Şafii (Allah'ın rahmeti ona olsun) dedi ki: Öpmenin şehvetini harekete getirdiği kimseye öpmeyi mekruh görürüm. Bununla birlikte bunu yaparsa, orucu bozulmaz. Bundan dolayı şehveti harekete geçmiyorsa, onun için öpmekte bir sakınca yoktur. Her iki durumda da nefsine hakim olup öpmemesi daha faziletlidir, çünkü şehvete engelolmanın karşılığında yüce Allah'ın sevap vermesi umulur.

 

Şafii (Allah'ın rahmeti ona olsun) dedi ki: Bizim 'orucu bozulmaz' deyişimizin sebebi şudur: Öpmek eğer orucunu bozsaydı, Rasulullah (s.a.v.) da öpmezdi, İbn Abbas ve başkaları da buna ruhsat vermezdi, tıpkı orucu bozan diğer şeylere ruhsat vermedikleri gibi. Onlar bu hususta orucun bu işi yapmasına iten şehveti de şehvetin olmamasını da dikkate almamışlardır.

 

[921] Şafii (Allah'ın rahmeti ona olsun) dedi ki: Bize Malik, Hişam b. Urve'den haber verdi. O, babasından o, Aişe'den şöyle dediğini rivayet etti: Şüphesiz Rasulullah (s.a.v.) oruçlu olduğu halde zevcelerinden birilerini öperdi, sonra da gülerdi.

 

[922] Şafii (Allah'ın rahmeti ona olsun) dedi ki: Bize Malik'in haber verdiğine göre, Aişe bunu söyleyince şöyle derdi: Hanginiz Rasulullah (s.a.v.)'ın kendisini tutabildiğinden daha fazla kendisini tutabilir ki?

 

[923] Şafii dedi ki: Bize Malik, Hişam b.
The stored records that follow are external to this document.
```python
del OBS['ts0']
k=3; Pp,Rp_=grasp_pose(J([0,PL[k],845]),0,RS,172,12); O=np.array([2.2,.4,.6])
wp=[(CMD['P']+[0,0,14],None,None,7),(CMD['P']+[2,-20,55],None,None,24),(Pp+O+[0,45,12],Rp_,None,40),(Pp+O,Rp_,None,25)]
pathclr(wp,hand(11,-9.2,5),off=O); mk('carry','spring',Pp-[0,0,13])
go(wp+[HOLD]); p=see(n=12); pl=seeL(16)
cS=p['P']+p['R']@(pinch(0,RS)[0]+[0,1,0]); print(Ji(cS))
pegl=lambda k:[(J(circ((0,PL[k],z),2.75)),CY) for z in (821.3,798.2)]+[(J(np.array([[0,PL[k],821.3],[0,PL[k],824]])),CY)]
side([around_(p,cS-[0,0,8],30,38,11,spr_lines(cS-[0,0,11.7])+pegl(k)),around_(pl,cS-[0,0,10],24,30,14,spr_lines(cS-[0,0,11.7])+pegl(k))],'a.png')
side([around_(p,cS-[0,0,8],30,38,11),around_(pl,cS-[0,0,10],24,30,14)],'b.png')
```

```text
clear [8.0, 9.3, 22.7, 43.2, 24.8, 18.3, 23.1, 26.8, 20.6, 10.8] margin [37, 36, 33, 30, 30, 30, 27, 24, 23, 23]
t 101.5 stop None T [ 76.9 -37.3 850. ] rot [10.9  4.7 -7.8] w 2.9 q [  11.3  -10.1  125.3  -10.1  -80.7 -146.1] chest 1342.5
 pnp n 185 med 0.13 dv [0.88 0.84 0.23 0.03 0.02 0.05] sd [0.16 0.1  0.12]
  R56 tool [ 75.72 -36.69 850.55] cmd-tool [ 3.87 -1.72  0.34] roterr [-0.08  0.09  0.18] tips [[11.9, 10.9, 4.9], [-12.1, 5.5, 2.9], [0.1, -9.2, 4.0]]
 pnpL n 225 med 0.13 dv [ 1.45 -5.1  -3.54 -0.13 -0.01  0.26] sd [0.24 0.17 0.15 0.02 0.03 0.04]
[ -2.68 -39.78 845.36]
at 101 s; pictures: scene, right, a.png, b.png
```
Urve'den haber verdi. O, babasından şöyle dediğini rivayet etti: Ben, öpmenin hayra çağırdığı görüşünde değilim. 

 

[924] Şafii dedi ki: Bize Malik, Zeyd b. Eslemden haber verdi. Onun, Ata b. Yesar'dan rivayet ettiğine göre, İbn Abbas'a oruç tutanın öpmesine dair soru soruldu. O, yaşlı kimseye bu hususta ruhsat verdi, genç için mekruh gördüğünü ifade etti.

 

Şafii dedi ki: Bu bana göre -elbette Allah en iyi bilendir- açıkladığım şekildedir ve bu, onların aralarındaki bir görüş ayrılığı değildir, fakat bu hususta ihtiyata dikkat edilmelidir ki, şehvetinin etkisinde kalarak cimaya kadar yahut kendisinden bir şeyler aktığını görecek veya zannedecek kadar ileri gitmesin.